Steve Jr., who lived in Korea for a couple of years, recalled how his father during visits would stop at most every food stand to taste the fare. “We did a lot of sampling of different kinds of kimchi,” Steve Jr. said.

The non-profit Cooking With Gabby was inspired a decade ago by the inquisitiveness of a young Gabriella, who would pepper her dad with questions about ingredients and tastes as she watched him prepare food in his catering kitchen. “I was talking to my wife about it,” Vasquez remembered, “and I said, ‘We need to do something about teaching kids how to cook because there’s such a prevalence of fast food, and parents and kids not having dinner at home.’”

In addition to some culinary instruction, the Cooking With Gabby sessions also try to promote physical fitness. To this end, the Vasquezes often invite professional dancers, known as the “GoodLife With Gabby Dance Krew,” to teach the kids some moves, or invites a retired professional basketball player to host a brief clinic, before the cooking begins.

“There’s all types of things we have to teach our children in this community,” said Lucius Allen, 42, a former UCLA and Milwaukee Bucks star, and president of the Los Angeles chapter of the National Basketball Retired Players Association, who has led some of the clinics.
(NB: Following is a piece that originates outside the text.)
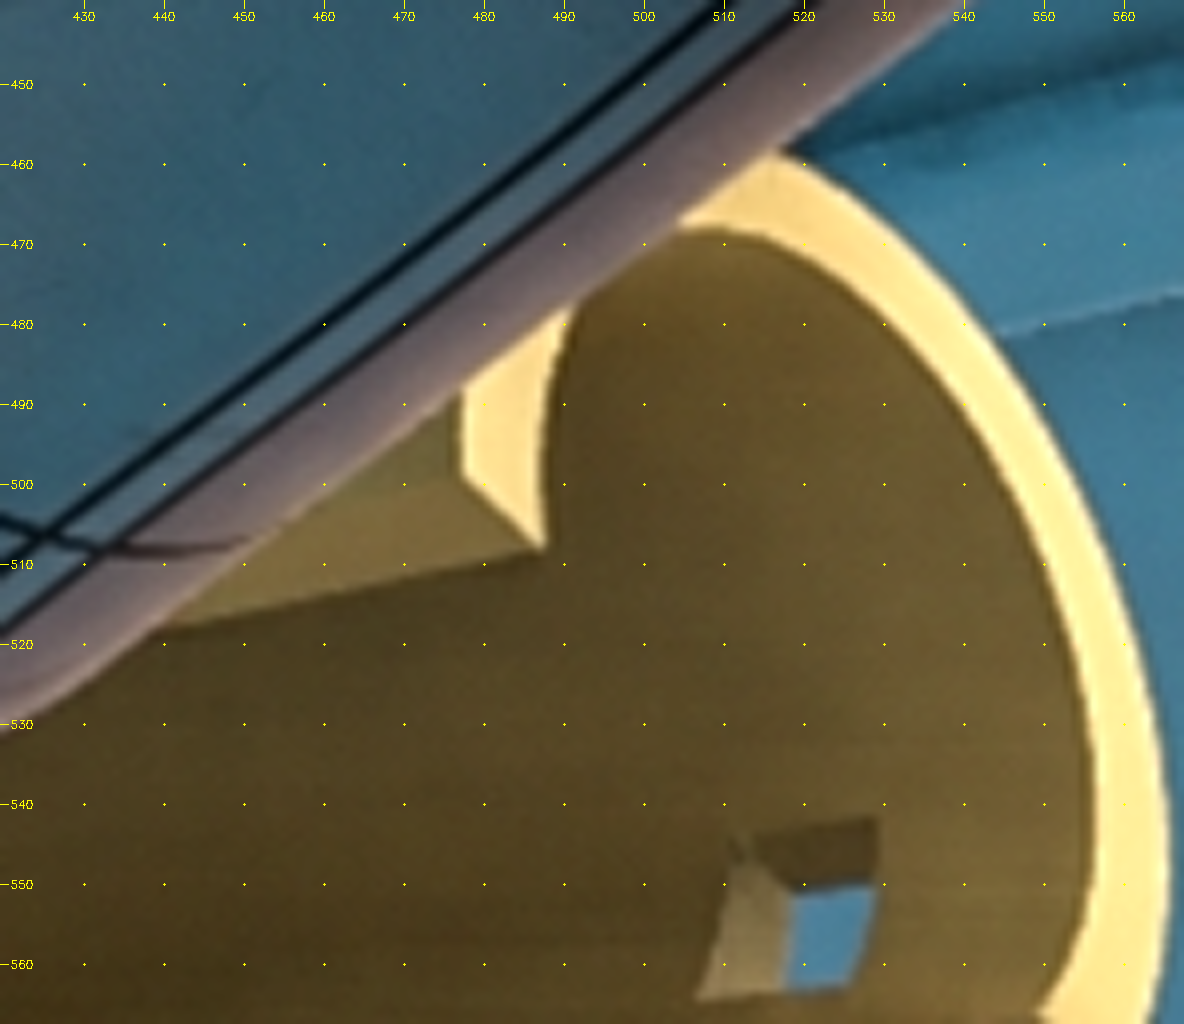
“This organization has stepped up to the plate to tackle the issues with children that actually can be impressed, “ he added. “When they go to McDonald’s, instead of ordering the hamburger and fries, let’s order the salad. We know you’re going to go to McDonald’s. Let’s order the good stuff.”

The impact of poor diets on children is well documented, including obesity, type 2 diabetes, high blood pressure and cholesterol and breathing disorders such as asthma –all of which can be exacerbated by a lack of exercise. According to some estimates, one in three U.S. kids are now considered overweight or obese.

Cooking With Gabby began its cooking sessions as part of Los Angeles Mayor Antonio Villaraigosa’s Summer Night Lights anti-gang program. On its own, it also has held gatherings at parks or community centers, local churches, the offices of health-related groups such as the American Diabetes Association, and at a half-dozen Los Angeles City schools. Top school administrators were involved in an imbroglio last spring over attempts by British celebrity chef Jamie Oliver, who advocates healthier school meals, to tape his reality television show at district schools.

But there’s been no controversy over the Vasquez’ efforts, which are supported by grants from Toyota, Wells Fargo, and the offices of area politicians, including Los Angeles County Supervisor Mark Ridley-Thomas and L.A. Councilmen Herb Wesson and Bernard Parks.